Над ликовавшей толпой билось громадное красное знамя! Ветер широко растягивал полотнище, и на нем можно было прочитать:

«Долой румынских оккупантов! Да здравствует Советская Бессарабия!»

Генерал, и все начальники, и высокие гости едва не тронулись умом, так как не знали, ограничится ли народ только этой демонстрацией, не начнется ли сейчас уже то полное сведение счетов, в тревожном ожидании которого постоянно жили оккупанты. Люди в панике метались по трибуне, толкая, давя и ругая друг друга. Никто не знал, как найти ступеньки, никто не знал, как сойти по ним, никто не знал, куда бежать.

Опомнившаяся полиция уже пустила в ход дубинки, уже били прикладами солдаты, но красное знамя все еще плескалось над толпой, возвещая надежду. Невозможно было вырвать его из рук знаменосца.

В толпе перед трибуной оказался и Георгий Сурду. Он находился в Кишиневе вместе со своим хозяином, Фокой Мазурой. Тот расширял мельницу и приехал за новыми жерновами и другим оборудованием.

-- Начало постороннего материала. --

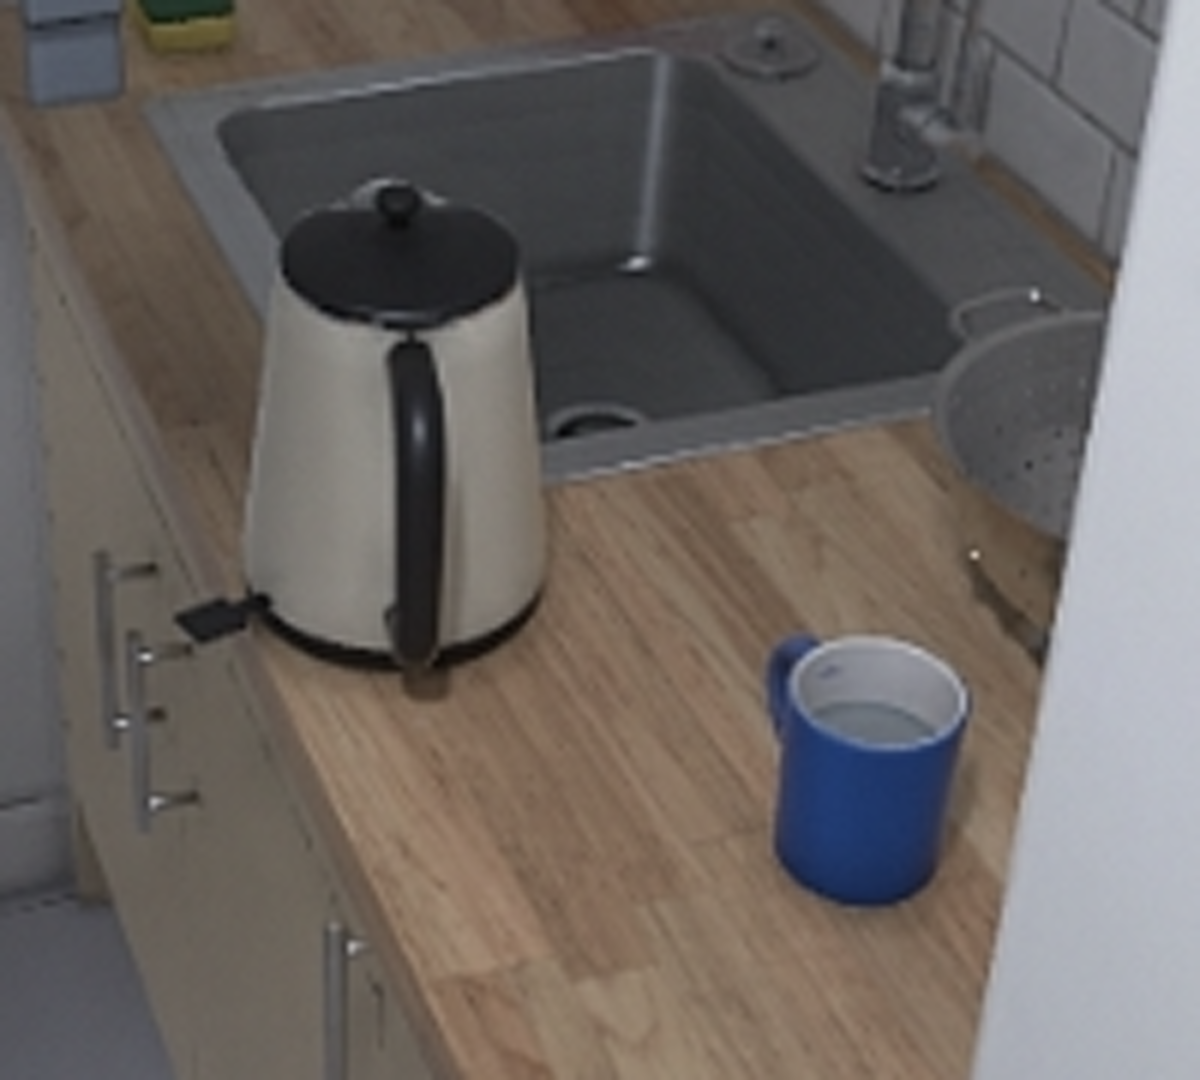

У Фоки была причуда, почти мания: ему казалось, что весь свет знает о его богатстве и все хотят убить его, чтобы отнять деньги. Но, очевидно, он все-таки больше боялся этой второй неприятности, чем первой. Поэтому он никогда не держал деньги при себе, особенно когда пускался в дальнюю дорогу. В этих случаях он брал с собой кого-нибудь из нищих «братьев», чаще всего Георгия Сурду. Перед выездом из дому он вызывал его к себе, запирался с ним в отдельной комнате и приказывал раздеться. Когда Георгий, уже знавший, в чем дело, стоял приспустив брюки, Фока надевал на него набрюшник с карманами; в карманах лежали деньги. Мазура ни секунды не сомневался в абсолютной честности Георгия, однако во время переодевания он заставлял его держать в руках Библию, раскрытую на скрижалях завета, на десяти заповедях, из коих он, Фока, находил существенными только две: «Не убий» и «Не укради».

Считая, что таким образом он если и не обеспечил себя от нападения разбойников, то, во всяком случае, подготовил им горькое разочарование, ибо, убивши его, они денег все-таки не найдут, Фока выезжал из дому.

Утром десятого мая, находясь в Кишиневе, он узнал, что на торжества было привезено немало почтенных и богатых крестьян. Это разожгло его честолюбие. Он решил тоже пойти.

Как мы уже сказали, Фока Мазура безусловно доверял Георгию. Однако для еще большей верности он не отпускал его от себя ни на шаг. На парад они пошли вместе и стояли все время рядом.

Но когда вокруг красного знамени завязалась схватка, оба наших героя, как, впрочем, и многие другие зеваки, пустились наутек.

Фока Мазура несся как ветер. Сутулый, сухонький и болезненный человек вдруг обрел неожиданную силу. Хромой Сурду и думать не мог угнаться за ним, хотя н сам испугался насмерть. Главное, он даже не заметил, в какую сторону побежал брат Фока. Поэтому, отковыляв от площади как можно дальше и очутившись на глухой боковой улочке, Георгий остановился передохнуть и посмотреть, нет ли здесь где-нибудь поблизости брата Фоки. Не найдя его, он решил, что тот, наверное, ожидает его на постоялом дворе, и направился туда.